わたしに相談は? なんか麻里と話して解決した?
⋯⋯なんかこのふたり、急に仲良いじゃん。
「はいはい、そういうことで水着選びますよー」
なんとなく釈然としないままもんもんとしているうちに、いつの間にか水着売り場に到着していた。
色とりどりの水着を前にして、なぜかわたしの気持ちは一向にふくらまない。
別にいいんだけどさ。なんとなく腑に落ちないっていうの? ⋯⋯あっ、この水着、深月に似合いそう。

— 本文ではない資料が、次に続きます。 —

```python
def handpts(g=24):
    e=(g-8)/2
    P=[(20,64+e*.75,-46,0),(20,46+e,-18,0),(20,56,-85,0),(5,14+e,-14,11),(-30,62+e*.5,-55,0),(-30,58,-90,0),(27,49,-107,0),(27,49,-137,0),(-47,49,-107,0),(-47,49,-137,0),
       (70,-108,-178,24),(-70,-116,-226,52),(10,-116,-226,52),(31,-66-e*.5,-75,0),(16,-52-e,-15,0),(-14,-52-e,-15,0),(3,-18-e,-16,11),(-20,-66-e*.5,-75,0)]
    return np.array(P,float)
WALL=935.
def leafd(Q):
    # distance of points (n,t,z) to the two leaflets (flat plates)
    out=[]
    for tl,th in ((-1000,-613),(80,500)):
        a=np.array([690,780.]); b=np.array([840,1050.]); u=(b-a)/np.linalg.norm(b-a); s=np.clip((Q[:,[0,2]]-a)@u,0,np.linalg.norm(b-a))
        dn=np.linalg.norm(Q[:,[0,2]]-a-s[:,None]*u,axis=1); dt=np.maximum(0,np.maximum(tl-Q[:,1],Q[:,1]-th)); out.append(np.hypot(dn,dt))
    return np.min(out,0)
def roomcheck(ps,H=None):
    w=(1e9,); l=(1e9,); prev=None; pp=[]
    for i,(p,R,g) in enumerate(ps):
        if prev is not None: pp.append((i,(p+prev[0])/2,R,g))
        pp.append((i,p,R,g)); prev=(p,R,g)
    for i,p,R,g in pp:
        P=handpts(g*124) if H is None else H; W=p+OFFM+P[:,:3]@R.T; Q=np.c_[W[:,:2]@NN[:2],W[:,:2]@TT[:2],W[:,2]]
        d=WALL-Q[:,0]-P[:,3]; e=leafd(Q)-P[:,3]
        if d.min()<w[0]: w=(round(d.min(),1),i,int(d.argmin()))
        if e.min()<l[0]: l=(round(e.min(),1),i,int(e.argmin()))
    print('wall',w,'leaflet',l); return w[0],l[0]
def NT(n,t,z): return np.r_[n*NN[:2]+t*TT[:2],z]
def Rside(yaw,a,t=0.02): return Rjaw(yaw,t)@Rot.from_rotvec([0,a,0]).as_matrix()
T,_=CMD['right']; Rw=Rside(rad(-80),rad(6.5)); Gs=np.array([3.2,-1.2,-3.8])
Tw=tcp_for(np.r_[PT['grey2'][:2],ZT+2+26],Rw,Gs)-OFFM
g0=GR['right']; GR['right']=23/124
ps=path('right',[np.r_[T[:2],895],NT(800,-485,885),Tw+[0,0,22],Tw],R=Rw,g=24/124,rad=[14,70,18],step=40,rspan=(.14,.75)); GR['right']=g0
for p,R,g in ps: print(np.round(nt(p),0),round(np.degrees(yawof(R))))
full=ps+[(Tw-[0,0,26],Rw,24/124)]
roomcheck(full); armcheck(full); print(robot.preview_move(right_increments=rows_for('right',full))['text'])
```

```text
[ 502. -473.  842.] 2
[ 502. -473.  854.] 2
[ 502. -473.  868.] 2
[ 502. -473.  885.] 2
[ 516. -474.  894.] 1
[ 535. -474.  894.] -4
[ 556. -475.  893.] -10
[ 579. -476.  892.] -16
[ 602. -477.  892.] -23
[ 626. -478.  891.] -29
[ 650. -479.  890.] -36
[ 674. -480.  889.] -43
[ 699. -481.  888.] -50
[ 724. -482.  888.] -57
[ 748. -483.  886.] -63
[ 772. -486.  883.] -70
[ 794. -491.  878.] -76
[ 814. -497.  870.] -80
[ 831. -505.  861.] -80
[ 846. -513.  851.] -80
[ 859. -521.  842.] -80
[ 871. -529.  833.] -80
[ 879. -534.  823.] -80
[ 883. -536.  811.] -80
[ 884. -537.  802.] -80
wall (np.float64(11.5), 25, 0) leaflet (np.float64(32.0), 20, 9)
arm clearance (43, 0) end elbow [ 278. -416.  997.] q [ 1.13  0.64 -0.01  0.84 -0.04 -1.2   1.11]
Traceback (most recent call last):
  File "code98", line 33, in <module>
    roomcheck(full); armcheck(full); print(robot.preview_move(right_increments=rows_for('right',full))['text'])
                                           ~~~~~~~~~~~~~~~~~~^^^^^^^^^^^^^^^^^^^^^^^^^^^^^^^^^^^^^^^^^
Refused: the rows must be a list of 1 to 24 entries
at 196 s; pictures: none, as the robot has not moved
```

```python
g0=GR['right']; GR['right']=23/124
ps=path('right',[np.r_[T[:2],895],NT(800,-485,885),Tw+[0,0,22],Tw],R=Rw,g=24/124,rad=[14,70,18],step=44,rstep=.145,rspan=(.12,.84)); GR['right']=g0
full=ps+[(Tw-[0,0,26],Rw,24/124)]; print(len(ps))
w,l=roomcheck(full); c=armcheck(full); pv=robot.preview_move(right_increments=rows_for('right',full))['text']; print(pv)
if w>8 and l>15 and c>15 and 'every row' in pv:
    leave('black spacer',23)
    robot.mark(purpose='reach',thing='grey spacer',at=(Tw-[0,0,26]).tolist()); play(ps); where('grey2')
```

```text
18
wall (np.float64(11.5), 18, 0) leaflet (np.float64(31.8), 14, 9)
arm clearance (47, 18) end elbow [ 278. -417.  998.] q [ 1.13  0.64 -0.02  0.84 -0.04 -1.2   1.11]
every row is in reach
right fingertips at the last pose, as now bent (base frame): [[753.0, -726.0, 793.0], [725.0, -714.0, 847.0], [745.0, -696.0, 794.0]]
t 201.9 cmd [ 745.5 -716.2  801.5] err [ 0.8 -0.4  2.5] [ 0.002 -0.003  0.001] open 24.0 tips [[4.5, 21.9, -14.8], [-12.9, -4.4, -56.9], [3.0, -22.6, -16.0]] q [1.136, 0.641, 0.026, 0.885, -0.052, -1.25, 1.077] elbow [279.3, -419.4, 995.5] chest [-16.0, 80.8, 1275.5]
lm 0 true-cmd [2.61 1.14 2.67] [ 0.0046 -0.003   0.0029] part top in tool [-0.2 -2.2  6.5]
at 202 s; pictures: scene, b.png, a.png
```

「朱莉、元気ないけど大丈夫? 水着気に入るのない?」
ぼーっと水着を眺めていると、深月が心配そうに寄ってくる。
「そんなことないよ。なんとなく、さっきのが気になってるだけ」
「さっきの? まさか、あの声掛けてきた人達? もしかして、朱莉あぁいう人が⋯⋯?」
「⋯⋯? 違うよ、さっきの相談。麻里が乗ってたから。わたし、深月の力になれないなぁって。内容もよくわかんなかったし」
「そっちか⋯⋯。良かった」
「えっ? 良かったの?」
「あっ、違くて。えっと、あれはそういうんじゃないから」
そういうって、どういうのだろう。やっぱりよくわかんないなぁ⋯⋯。
「朱莉が私の力になれないなんて、そんなことあるわけないから。むしろ朱莉がいてくれるから頑張れるくらいだし」
「そーかなぁ⋯⋯」
わたしなんて相談乗れないし。なんか、麻里と急に仲良いし⋯⋯。
「そうなの。ねぇ、朱莉?」
「なに?」
「水着、選ぶの一緒に考えてくれない? 私ひとりじゃよくわからなくて。朱莉に選んでほしいな」
「えっ? わたしが深月の水着選んでいいの?」
「うん、朱莉の好きなの選んで。お願いしてもいいかな?」
「もちろんいいよ! さっき見たこれとか深月に似合うんじゃないかなと思ってたんだよね」
深月が頼ってくれたことが嬉しくて、しぼんでいた気持ちがふくらんでいく。
我ながら現金だなぁと思うけど、落ち込んでても仕方ないしね。そんなことより深月に似合う水着、絶対に見つけるんだから。
やっぱり、可愛い系より綺麗系がいいかな?
そうして、わたしは目の前に広がる色とりどりの水着にわくわくした気持ちで挑んでいった。